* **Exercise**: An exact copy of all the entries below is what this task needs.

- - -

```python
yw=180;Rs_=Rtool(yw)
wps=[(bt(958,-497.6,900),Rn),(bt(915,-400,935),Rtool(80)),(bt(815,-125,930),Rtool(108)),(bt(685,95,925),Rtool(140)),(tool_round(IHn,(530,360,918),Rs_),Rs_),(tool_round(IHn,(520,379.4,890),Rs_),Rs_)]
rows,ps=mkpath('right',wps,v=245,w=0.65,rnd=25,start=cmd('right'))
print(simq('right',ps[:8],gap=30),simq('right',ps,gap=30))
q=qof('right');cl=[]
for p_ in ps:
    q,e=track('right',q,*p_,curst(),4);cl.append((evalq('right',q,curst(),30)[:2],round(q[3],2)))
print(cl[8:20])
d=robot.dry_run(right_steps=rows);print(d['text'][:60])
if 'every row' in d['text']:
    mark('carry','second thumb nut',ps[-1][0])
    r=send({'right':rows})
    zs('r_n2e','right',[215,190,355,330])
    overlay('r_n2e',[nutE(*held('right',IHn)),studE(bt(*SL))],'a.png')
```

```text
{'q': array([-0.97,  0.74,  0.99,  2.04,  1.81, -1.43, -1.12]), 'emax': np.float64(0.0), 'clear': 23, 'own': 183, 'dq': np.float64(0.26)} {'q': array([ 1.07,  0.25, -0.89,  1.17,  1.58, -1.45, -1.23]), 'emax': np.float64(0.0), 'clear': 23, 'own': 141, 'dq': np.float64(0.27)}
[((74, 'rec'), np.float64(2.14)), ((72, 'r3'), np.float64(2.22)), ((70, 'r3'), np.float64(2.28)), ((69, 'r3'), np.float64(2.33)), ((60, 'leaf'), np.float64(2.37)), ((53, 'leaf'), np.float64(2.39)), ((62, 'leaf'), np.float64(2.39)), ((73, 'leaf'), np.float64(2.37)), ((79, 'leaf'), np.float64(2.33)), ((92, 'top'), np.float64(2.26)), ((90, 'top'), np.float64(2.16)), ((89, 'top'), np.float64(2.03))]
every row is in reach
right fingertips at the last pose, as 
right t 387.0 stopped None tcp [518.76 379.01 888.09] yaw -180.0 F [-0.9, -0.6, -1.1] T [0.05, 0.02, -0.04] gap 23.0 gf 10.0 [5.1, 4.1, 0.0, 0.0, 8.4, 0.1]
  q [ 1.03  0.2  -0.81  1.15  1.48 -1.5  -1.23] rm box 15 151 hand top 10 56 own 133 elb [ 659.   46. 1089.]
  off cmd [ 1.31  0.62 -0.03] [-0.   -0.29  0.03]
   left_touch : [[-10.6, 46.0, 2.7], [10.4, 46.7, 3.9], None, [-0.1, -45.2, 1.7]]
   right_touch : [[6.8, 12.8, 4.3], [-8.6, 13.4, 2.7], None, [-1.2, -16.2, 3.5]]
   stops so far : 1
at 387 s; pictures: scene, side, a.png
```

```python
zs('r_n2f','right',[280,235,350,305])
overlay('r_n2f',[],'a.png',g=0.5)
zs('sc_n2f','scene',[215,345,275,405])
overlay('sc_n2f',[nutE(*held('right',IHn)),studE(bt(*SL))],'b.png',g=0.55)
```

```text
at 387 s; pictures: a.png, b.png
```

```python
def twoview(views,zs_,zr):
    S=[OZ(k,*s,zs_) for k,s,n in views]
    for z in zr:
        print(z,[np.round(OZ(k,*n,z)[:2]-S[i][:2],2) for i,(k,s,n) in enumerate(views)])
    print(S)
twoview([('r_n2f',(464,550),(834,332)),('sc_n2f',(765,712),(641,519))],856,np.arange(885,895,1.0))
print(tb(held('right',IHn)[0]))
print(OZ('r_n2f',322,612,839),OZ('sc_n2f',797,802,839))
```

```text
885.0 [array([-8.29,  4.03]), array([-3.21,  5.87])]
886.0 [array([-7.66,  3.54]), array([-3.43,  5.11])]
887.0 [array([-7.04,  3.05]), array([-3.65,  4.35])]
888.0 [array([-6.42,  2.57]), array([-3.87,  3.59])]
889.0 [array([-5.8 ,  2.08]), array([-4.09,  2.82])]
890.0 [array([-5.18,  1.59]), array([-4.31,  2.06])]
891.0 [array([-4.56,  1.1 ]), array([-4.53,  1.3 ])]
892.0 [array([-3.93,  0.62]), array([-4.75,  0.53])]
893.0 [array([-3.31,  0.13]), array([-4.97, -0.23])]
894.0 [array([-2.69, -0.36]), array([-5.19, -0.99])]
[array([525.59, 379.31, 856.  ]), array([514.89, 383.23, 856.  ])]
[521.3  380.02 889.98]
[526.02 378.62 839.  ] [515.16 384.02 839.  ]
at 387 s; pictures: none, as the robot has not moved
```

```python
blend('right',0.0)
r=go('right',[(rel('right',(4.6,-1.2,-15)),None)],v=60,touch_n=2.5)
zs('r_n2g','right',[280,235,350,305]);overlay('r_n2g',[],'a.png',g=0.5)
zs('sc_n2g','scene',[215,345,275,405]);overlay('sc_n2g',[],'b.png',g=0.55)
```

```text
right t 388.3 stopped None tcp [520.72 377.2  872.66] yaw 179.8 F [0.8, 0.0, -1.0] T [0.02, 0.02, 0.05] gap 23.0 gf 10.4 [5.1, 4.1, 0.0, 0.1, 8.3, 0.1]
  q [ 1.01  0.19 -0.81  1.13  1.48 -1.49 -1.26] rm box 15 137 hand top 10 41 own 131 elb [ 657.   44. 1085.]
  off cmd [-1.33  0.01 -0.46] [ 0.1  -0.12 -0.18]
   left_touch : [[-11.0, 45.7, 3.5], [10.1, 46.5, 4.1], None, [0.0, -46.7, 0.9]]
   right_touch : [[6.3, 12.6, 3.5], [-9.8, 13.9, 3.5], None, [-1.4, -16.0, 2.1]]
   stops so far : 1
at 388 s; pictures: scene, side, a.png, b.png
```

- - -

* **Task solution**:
```python
yw=180;Rs_=Rtool(yw)
wps=[(bt(958,-497.6,900),Rn),(bt(915,-400,935),Rtool(80)),(bt(815,-125,930),Rtool(108)),(bt(685,95,925),Rtool(140)),(tool_round(IHn,(530,360,918),Rs_),Rs_),(tool_round(IHn,(520,379.4,890),Rs_),Rs_)]
rows,ps=mkpath('right',wps,v=245,w=0.65,rnd=25,start=cmd('right'))
print(simq('right',ps[:8],gap=30),simq('right',ps,gap=30))
q=qof('right');cl=[]
for p_ in ps:
    q,e=track('right',q,*p_,curst(),4);cl.append((evalq('right',q,curst(),30)[:2],round(q[3],2)))
print(cl[8:20])
d=robot.dry_run(right_steps=rows);print(d['text'][:60])
if 'every row' in d['text']:
    mark('carry','second thumb nut',ps[-1][0])
    r=send({'right':rows})
    zs('r_n2e','right',[215,190,355,330])
    overlay('r_n2e',[nutE(*held('right',IHn)),studE(bt(*SL))],'a.png')
```

```text
{'q': array([-0.97,  0.74,  0.99,  2.04,  1.81, -1.43, -1.12]), 'emax': np.float64(0.0), 'clear': 23, 'own': 183, 'dq': np.float64(0.26)} {'q': array([ 1.07,  0.25, -0.89,  1.17,  1.58, -1.45, -1.23]), 'emax': np.float64(0.0), 'clear': 23, 'own': 141, 'dq': np.float64(0.27)}
[((74, 'rec'), np.float64(2.14)), ((72, 'r3'), np.float64(2.22)), ((70, 'r3'), np.float64(2.28)), ((69, 'r3'), np.float64(2.33)), ((60, 'leaf'), np.float64(2.37)), ((53, 'leaf'), np.float64(2.39)), ((62, 'leaf'), np.float64(2.39)), ((73, 'leaf'), np.float64(2.37)), ((79, 'leaf'), np.float64(2.33)), ((92, 'top'), np.float64(2.26)), ((90, 'top'), np.float64(2.16)), ((89, 'top'), np.float64(2.03))]
every row is in reach
right fingertips at the last pose, as 
right t 387.0 stopped None tcp [518.76 379.01 888.09] yaw -180.0 F [-0.9, -0.6, -1.1] T [0.05, 0.02, -0.04] gap 23.0 gf 10.0 [5.1, 4.1, 0.0, 0.0, 8.4, 0.1]
  q [ 1.03  0.2  -0.81  1.15  1.48 -1.5  -1.23] rm box 15 151 hand top 10 56 own 133 elb [ 659.   46. 1089.]
  off cmd [ 1.31  0.62 -0.03] [-0.   -0.29  0.03]
   left_touch : [[-10.6, 46.0, 2.7], [10.4, 46.7, 3.9], None, [-0.1, -45.2, 1.7]]
   right_touch : [[6.8, 12.8, 4.3], [-8.6, 13.4, 2.7], None, [-1.2, -16.2, 3.5]]
   stops so far : 1
at 387 s; pictures: scene, side, a.png
```

```python
zs('r_n2f','right',[280,235,350,305])
overlay('r_n2f',[],'a.png',g=0.5)
zs('sc_n2f','scene',[215,345,275,405])
overlay('sc_n2f',[nutE(*held('right',IHn)),studE(bt(*SL))],'b.png',g=0.55)
```

```text
at 387 s; pictures: a.png, b.png
```

```python
def twoview(views,zs_,zr):
    S=[OZ(k,*s,zs_) for k,s,n in views]
    for z in zr:
        print(z,[np.round(OZ(k,*n,z)[:2]-S[i][:2],2) for i,(k,s,n) in enumerate(views)])
    print(S)
twoview([('r_n2f',(464,550),(834,332)),('sc_n2f',(765,712),(641,519))],856,np.arange(885,895,1.0))
print(tb(held('right',IHn)[0]))
print(OZ('r_n2f',322,612,839),OZ('sc_n2f',797,802,839))
```

```text
885.0 [array([-8.29,  4.03]), array([-3.21,  5.87])]
886.0 [array([-7.66,  3.54]), array([-3.43,  5.11])]
887.0 [array([-7.04,  3.05]), array([-3.65,  4.35])]
888.0 [array([-6.42,  2.57]), array([-3.87,  3.59])]
889.0 [array([-5.8 ,  2.08]), array([-4.09,  2.82])]
890.0 [array([-5.18,  1.59]), array([-4.31,  2.06])]
891.0 [array([-4.56,  1.1 ]), array([-4.53,  1.3 ])]
892.0 [array([-3.93,  0.62]), array([-4.75,  0.53])]
893.0 [array([-3.31,  0.13]), array([-4.97, -0.23])]
894.0 [array([-2.69, -0.36]), array([-5.19, -0.99])]
[array([525.59, 379.31, 856.  ]), array([514.89, 383.23, 856.  ])]
[521.3  380.02 889.98]
[526.02 378.62 839.  ] [515.16 384.02 839.  ]
at 387 s; pictures: none, as the robot has not moved
```

```python
blend('right',0.0)
r=go('right',[(rel('right',(4.6,-1.2,-15)),None)],v=60,touch_n=2.5)
zs('r_n2g','right',[280,235,350,305]);overlay('r_n2g',[],'a.png',g=0.5)
zs('sc_n2g','scene',[215,345,275,405]);overlay('sc_n2g',[],'b.png',g=0.55)
```

```text
right t 388.3 stopped None tcp [520.72 377.2  872.66] yaw 179.8 F [0.8, 0.0, -1.0] T [0.02, 0.02, 0.05] gap 23.0 gf 10.4 [5.1, 4.1, 0.0, 0.1, 8.3, 0.1]
  q [ 1.01  0.19 -0.81  1.13  1.48 -1.49 -1.26] rm box 15 137 hand top 10 41 own 131 elb [ 657.   44. 1085.]
  off cmd [-1.33  0.01 -0.46] [ 0.1  -0.12 -0.18]
   left_touch : [[-11.0, 45.7, 3.5], [10.1, 46.5, 4.1], None, [0.0, -46.7, 0.9]]
   right_touch : [[6.3, 12.6, 3.5], [-9.8, 13.9, 3.5], None, [-1.4, -16.0, 2.1]]
   stops so far : 1
at 388 s; pictures: scene, side, a.png, b.png
```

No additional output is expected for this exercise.